"Dan ada juga yang berteriak ini, dan ada juga yang berteriak itu, sebab jemaat itu kacau, dan kebanyakan dari mereka tidak tahu apa sebabnya mereka berkumpul."
Kisah Para Rasul pasal 19 membawa kita pada salah satu peristiwa paling dramatis dalam pelayanan Rasul Paulus di kota Efesus. Ayat 32 menjadi saksi bisu kekacauan yang melanda kota tersebut, sebuah gejolak yang dipicu oleh kebencian dan ketakutan terhadap ajaran baru yang dibawa oleh Paulus dan para pengikutnya. Peristiwa ini menyoroti bagaimana penyebaran Injil sering kali menemui perlawanan sengit, terutama ketika menyentuh kepentingan ekonomi dan tradisi yang sudah mengakar kuat.
Di Efesus, pusat pemujaan Dewi Artemis (Diana bagi orang Romawi), terdapat industri yang sangat bergantung pada pembuatan patung-patung dewi tersebut. Demetrius, seorang pembuat patung perak, memimpin sekelompok pengrajin yang merasa terancam oleh ajaran Paulus. Mereka melihat bahwa semakin banyak orang yang berpaling dari dewi Artemis dan percaya kepada satu Allah yang sejati, semakin sedikit pula permintaan terhadap produk-produk mereka. Ini adalah ancaman langsung terhadap mata pencaharian dan status sosial mereka.

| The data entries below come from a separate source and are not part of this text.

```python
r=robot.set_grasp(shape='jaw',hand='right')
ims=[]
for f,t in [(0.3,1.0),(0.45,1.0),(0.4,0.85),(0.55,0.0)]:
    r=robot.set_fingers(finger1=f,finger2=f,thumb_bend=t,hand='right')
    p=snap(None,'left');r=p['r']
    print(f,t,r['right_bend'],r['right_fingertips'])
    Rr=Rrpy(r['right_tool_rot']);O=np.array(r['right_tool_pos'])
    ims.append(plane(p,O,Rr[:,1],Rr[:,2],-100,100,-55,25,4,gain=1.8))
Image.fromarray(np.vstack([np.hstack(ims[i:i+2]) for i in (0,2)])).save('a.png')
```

Demetrius secara cerdik memanfaatkan ketidakpuasan ini. Ia mengumpulkan para pengrajin dan para penyembah Artemis lainnya, menyulut kemarahan mereka dengan mengatakan bahwa ajaran Paulus tidak hanya merusak bisnis mereka tetapi juga menghina kehormatan Dewi Artemis yang agung. Seruan mereka menggema di jalan-jalan kota: "Besarlah Artemis orang Efesus!" Kerumunan massa pun terbentuk, dipimpin oleh Demetrius dan rekan-rekannya, mereka menyerbu tempat umum, khususnya gedung pertemuan tempat Paulus biasa mengajar atau di mana murid-muridnya berkumpul. Kata kunci Kisah Rasul 19 32 benar-benar terwujud di sini, menggambarkan suasana yang sangat tidak terorganisir dan penuh kebingungan.
Kekacauan yang timbul digambarkan dengan jelas dalam ayat ini. Massa yang digerakkan oleh emosi berteriak dengan berbagai macam seruan. Ada yang meneriakkan pujian untuk Artemis, ada yang mungkin meneriakkan kemarahan terhadap Paulus, dan ada pula yang sekadar ikut terbawa arus tanpa benar-benar memahami inti permasalahan. Ayat tersebut secara gamblang menyatakan, "kebanyakan dari mereka tidak tahu apa sebabnya mereka berkumpul." Ini adalah ciri khas kerumunan yang digerakkan oleh propaganda dan emosi, bukan oleh pemahaman yang mendalam. Mereka bertindak berdasarkan desas-desus, ketakutan, dan hasutan.
Situasi menjadi sangat genting ketika dua rekan Paulus dari Makedonia, Gayus dan Aristarkhus, ikut terseret ke dalam arena. Paulus sendiri sempat ingin menghadapi massa, namun para pengikutnya, termasuk para pemimpin sinagoge, melarangnya. Mereka telah memahami bahaya yang mengintai.
Untungnya, kekacauan ini tidak berlanjut lebih jauh berkat campur tangan juru tulis kota (γραμματεὺς). Juru tulis tersebut berhasil menenangkan massa dengan mengingatkan mereka akan hukum Romawi dan potensi hukuman dari pihak berwenang jika kerusuhan terus berlanjut tanpa alasan yang jelas. Ia juga menekankan bahwa Efesus dikenal sebagai penjaga kuil Artemis dan bahwa hal ini seharusnya menjadi kebanggaan mereka, bukan alasan untuk melakukan kekerasan.
Kisah Para Rasul 19:32 ini memberikan pelajaran penting tentang bagaimana kebenaran Injil sering kali berbenturan dengan kepentingan duniawi dan kebiasaan yang telah lama ada. Peristiwa di Efesus menunjukkan kekuatan emosi massa yang mudah diprovokasi, serta pentingnya pemahaman yang benar dan ketenangan di tengah badai. Meskipun ancaman itu nyata, pelayanan Paulus di Efesus tetap berlanjut setelah gejolak mereda, membuktikan bahwa iman yang sejati mampu bertahan di tengah berbagai cobaan dan tantangan. Ayat ini menjadi pengingat bahwa di balik keramaian dan teriakan, seringkali ada kebingungan dan kurangnya pemahaman, sebuah realitas yang masih relevan hingga kini dalam berbagai konteks sosial dan keagamaan.